A└┬╴multipart/signed 58292 bytes
B ├┬╴multipart/mixed 56553 bytes
C │├╴text/plain 1278 bytes
D │├╴text/plain attachment [grub-install.out] 54109 bytes
E │└╴text/x-diff attachment [597538.patch] 496 bytes
F └╴application/pgp-signature attachment [signature.asc] 900 bytes


X└┬╴multipart/signed 3863 bytes
Y ├╴text/plain 1857 bytes
Z └╴application/pgp-signature attachment [signature.asc] 900 bytes

(i know, you won't use "A" or "Z" as part IDs once we have hierarchical
part numbers, but consider them placeholders).

if parts F or Z are ever going to be useful (e.g. to some external
process that wants to validate the signature by hand), then the tool
needs to provide some way of producing parts B and Y in a pristine form
(that is, including MIME headers and without interpreting/applying any
transfer encodings).

Perhaps this means there are two flavors of "raw" that we should be
distinguishing, something like:

 0) "source" -- the equivalent to viewing the source of the message,
with headers and without attempting to reverse transfer-encodings, etc.
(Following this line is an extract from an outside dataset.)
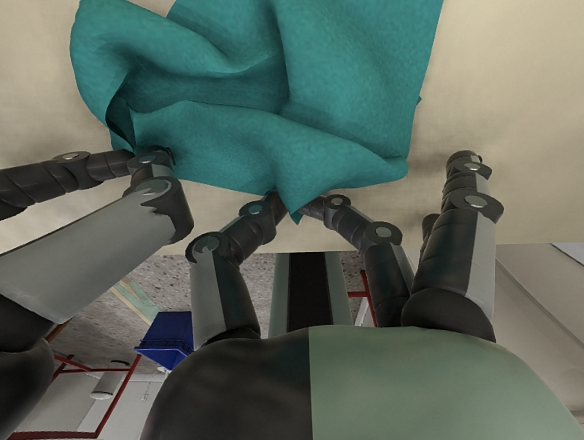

 1) "rare" -- (not entirely raw, but still bloody, ha ha) strip headers,
reverse transfer encodings, etc.

I think our current implementation of --format=raw emits "source" when
applied to the entire message, but "rare" when applied to one of the parts.
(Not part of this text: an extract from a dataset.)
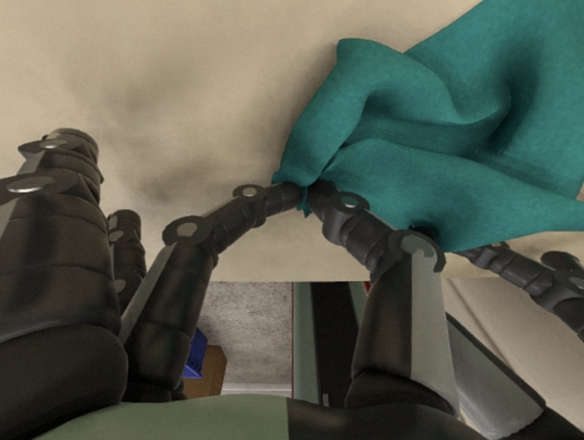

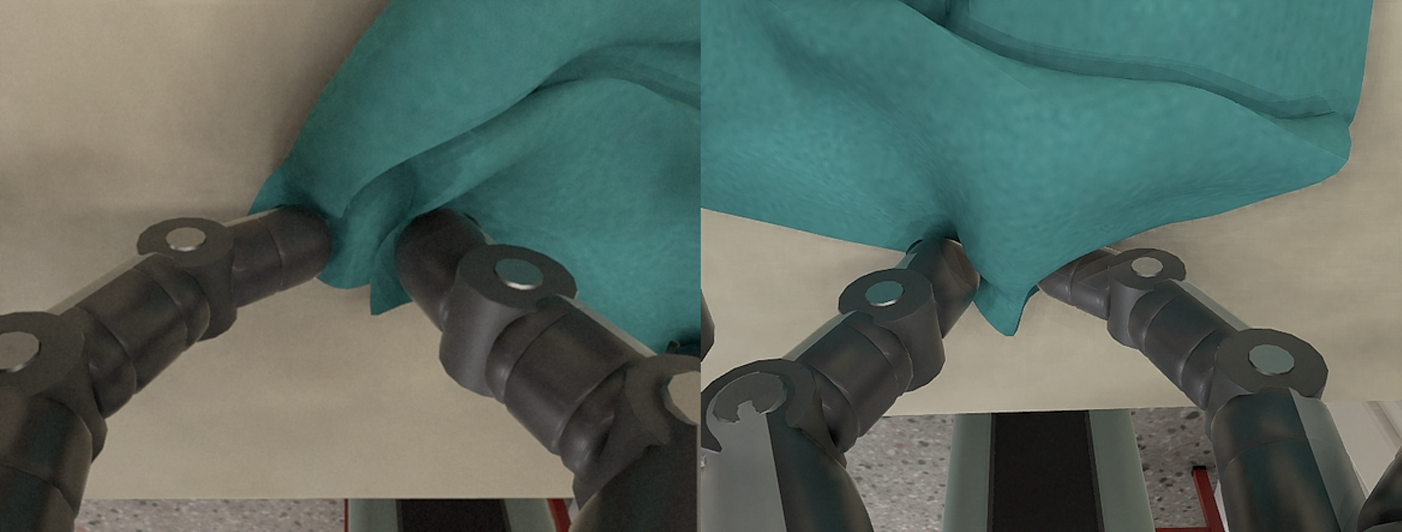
I'm suggesting that it might be useful to be able to get "source" of a
part.  (and perhaps it might also be useful to get the whole message
"rare" sometimes?)

My first instinct was: if it's multipart, provide "source", if it's
single-part, provide "rare".  But that fails for the XYZ case above --
we'd need Y (which is single-part) to be provided as "source" if we were
ever to be able to make use of Z on its own, so i don't think it'll be
that simple.

OTOH, i'm not sure that "rare" is particularly meaningful for non-leaf
parts.

> Daniel, is this the problem that you're getting at with "opacity"?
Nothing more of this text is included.